A physical woman, she tried to amuse herself by imagining what it would feel like to take Bowers on in a good sweaty match of hand-to-hand. The satisfying sound of bone against bone, the sweet scent of first blood.
All the image managed to do was infuriate her. Her hands were tied in that arena. A superior officer couldn't go around whipping on a uniform, no matter how much she deserved it.
So she drove through the gates and up the gracious sweep of private road to the stunning house of stone and glass that was Roarke's. She left her car in front, hoping, really hoping, that tight-assed Summerset said something snotty about it.
She barely felt the cold as she jogged up the steps and opened the tall front door. There she waited, one beat, two. It normally took Roarke's butler no longer to slide into the foyer and insult her. Today, she wanted him to, craved it.

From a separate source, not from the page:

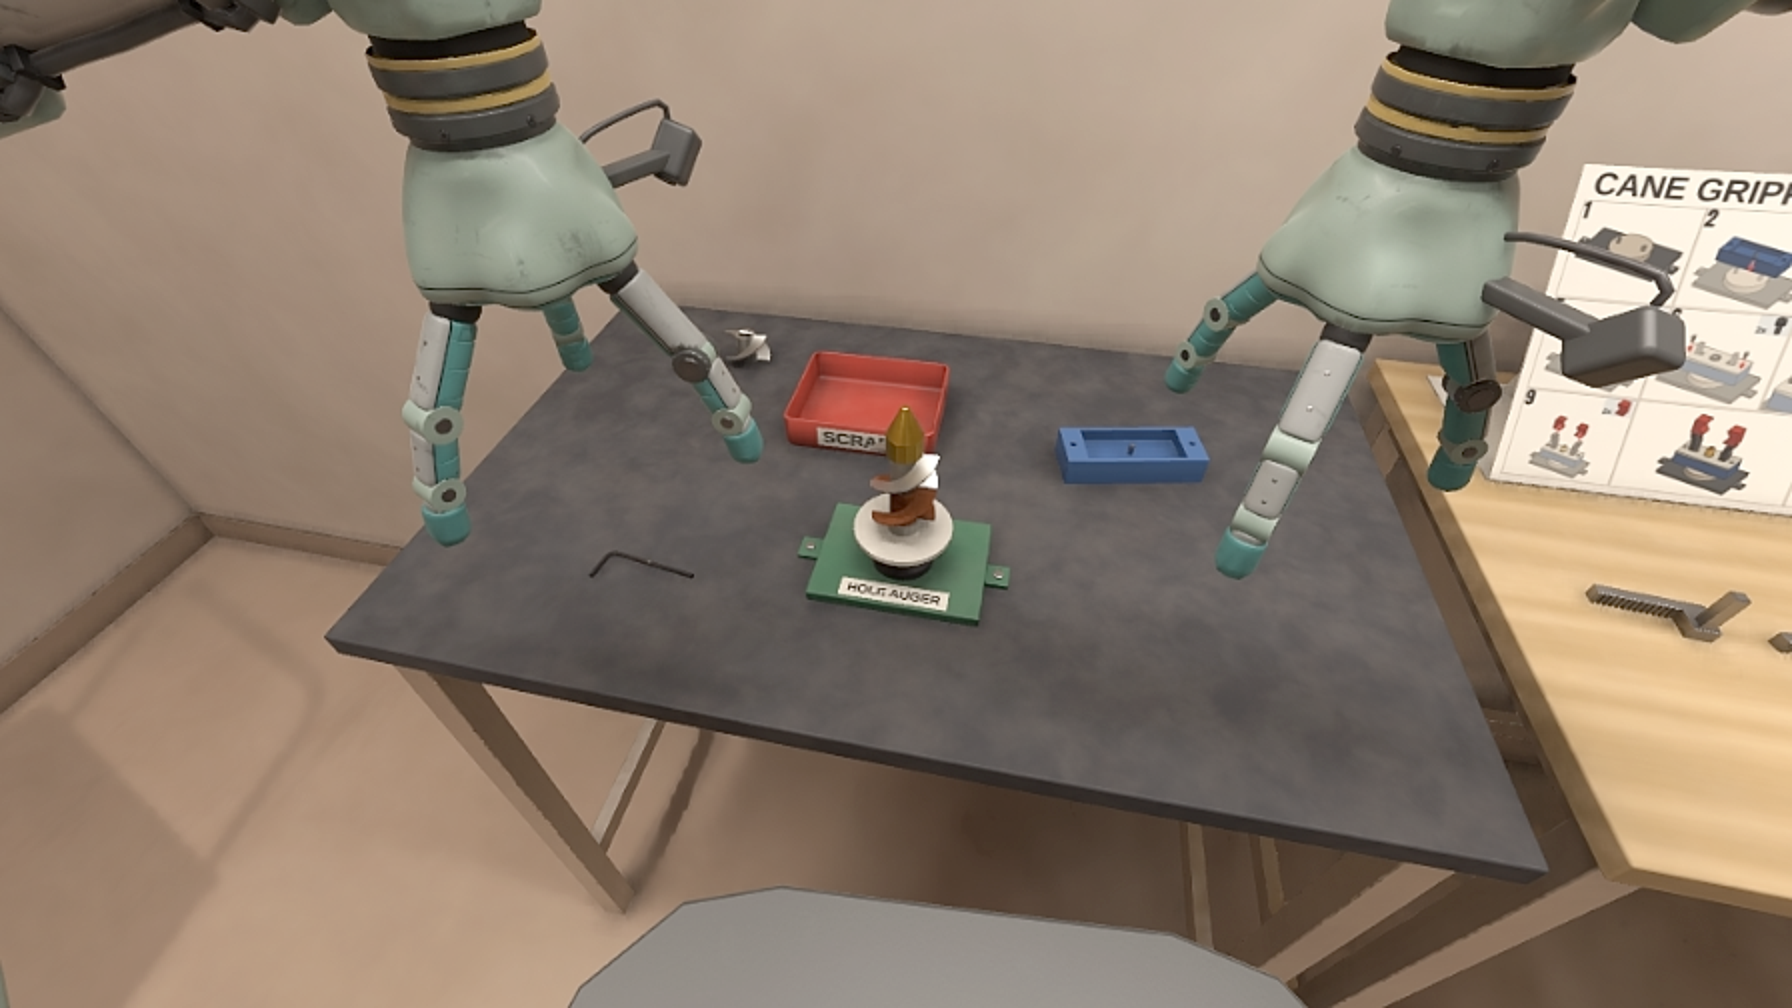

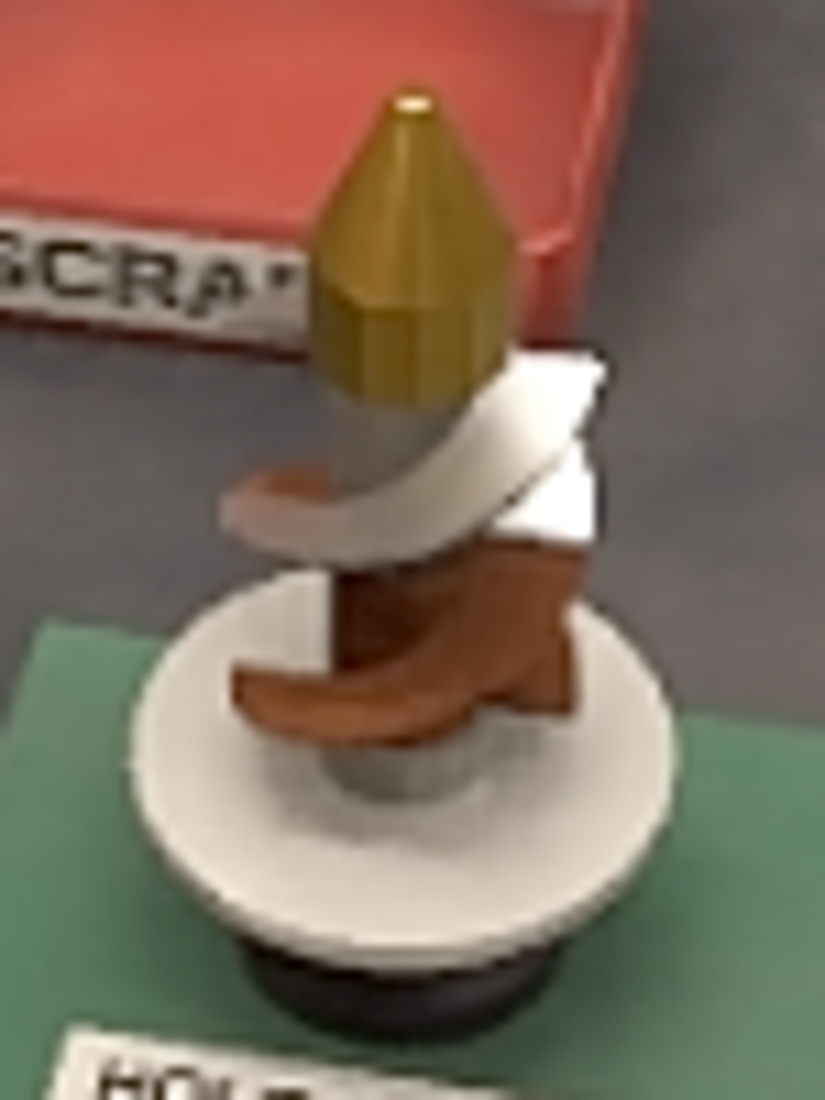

When the house remained silent, she snarled in frustration. The day, she thought, was going just perfectly. She couldn't even take a swing at her worst enemy to release some steam.
She really, really wanted to hit something.
She stripped off her leather jacket, deliberately tossed it over the carved newel post. But still, he didn't materialize.
Bastard, she thought in disgust and stalked upstairs. What the hell was she supposed to do with this barely controlled fury bubbling inside her if she couldn't hammer Summerset? She didn't want a round with the sparring droid, damn it. She wanted human contact. Good, violent human contact.